Sunday, March 01, 2015

Rory is 8

I've had these lists for the kids running in my head for several months now, and I decided I better get them down on virtual paper or the details will be forever lost in the vast emptiness that is my brain these days.

So. Rory is 8.
(this is not her birthday - just Rory as an 8 year old)

She sings with complete abandon and lack of self-consciousness. It's sweet (albeit more than a tad off-key), and I know this stage will end sooner rather than later.

No matter how grouchy she might be each morning when I get her up and stick her in the shower . . . as soon as the water hits, she starts singing. Same with the blow dryer (which she's done ever since she was tiny) - as soon as the air hits her hair, she starts singing.

And speaking of blow dryers, she is at the stage where she HATES the 5-10 minutes it takes me to blow dry her hair (which I do not do every day, by the way).

She is a giggler. A , serious, infectious giggler.

She's always had such a tender heart. I have to say that recently, it's not been as tender. My cold heart is probably to blame for that.

She writes notes on post-it notes and leaves them all over the place. She especially loves to do this when I'm on the phone.

She's just not sure what she likes to do, how to spend her time, to eat, etc. This seems to be typical of a second child - pulled toward what Camden prefers without strong preferences of her own.

She is a people pleaser, a mama-pleaser in particular.

She is a care-taker with a sweet heart. She loves to "help" me out with anything that might make me feel better when I'm sick.

She is independent. Or wants to be in the worst way.

She wants to stand out in that particularly desperate way some girls have. I think her teen years might be interesting.

Her feelings are hurt very easily. I would like to say that this has made me softer. In fact, it's made me try to make her tougher, and I don't think I'm very proud of that.

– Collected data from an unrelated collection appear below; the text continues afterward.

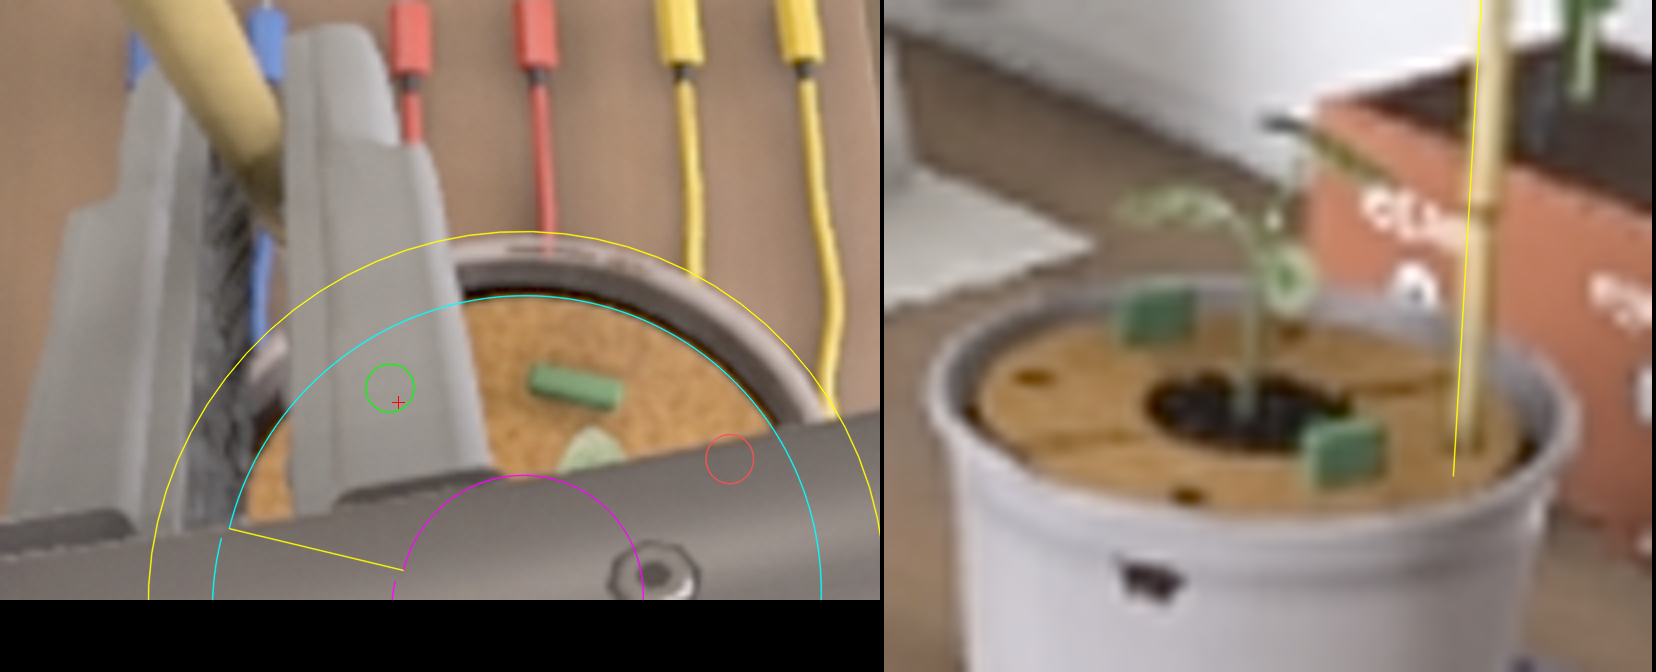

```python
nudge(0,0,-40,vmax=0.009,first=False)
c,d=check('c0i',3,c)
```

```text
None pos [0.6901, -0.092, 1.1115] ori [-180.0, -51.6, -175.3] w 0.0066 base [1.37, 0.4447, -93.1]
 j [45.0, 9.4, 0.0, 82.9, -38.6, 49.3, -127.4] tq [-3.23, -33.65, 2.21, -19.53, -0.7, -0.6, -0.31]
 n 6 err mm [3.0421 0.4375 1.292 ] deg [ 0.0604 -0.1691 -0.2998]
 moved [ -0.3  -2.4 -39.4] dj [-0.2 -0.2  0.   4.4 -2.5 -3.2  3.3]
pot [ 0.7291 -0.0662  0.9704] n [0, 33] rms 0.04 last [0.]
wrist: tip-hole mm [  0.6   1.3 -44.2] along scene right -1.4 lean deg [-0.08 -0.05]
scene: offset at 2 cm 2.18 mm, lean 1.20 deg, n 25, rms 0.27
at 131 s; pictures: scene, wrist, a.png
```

She loves to perform for us, whether it's singing, dancing, exercising, etc. She performs, and then she poots. Because she is forever full of gas.

She cannot be bothered with little details like using correct words. She will substitute one word for another and think nothing of it. I used to think that something might be, well, wrong. I'm pretty sure that she just can't be bothered.

Her room is a constant disaster. About a year ago, I cleaned out approximately 75% of everything she owned and put it in the garage and told her she could earn it back when she could keep the rest of her room clean. It's still in the garage.

She is an incredibly expressive reader - she LOVES to read out loud.

Today marks 7 years home with her forever family.

I love her.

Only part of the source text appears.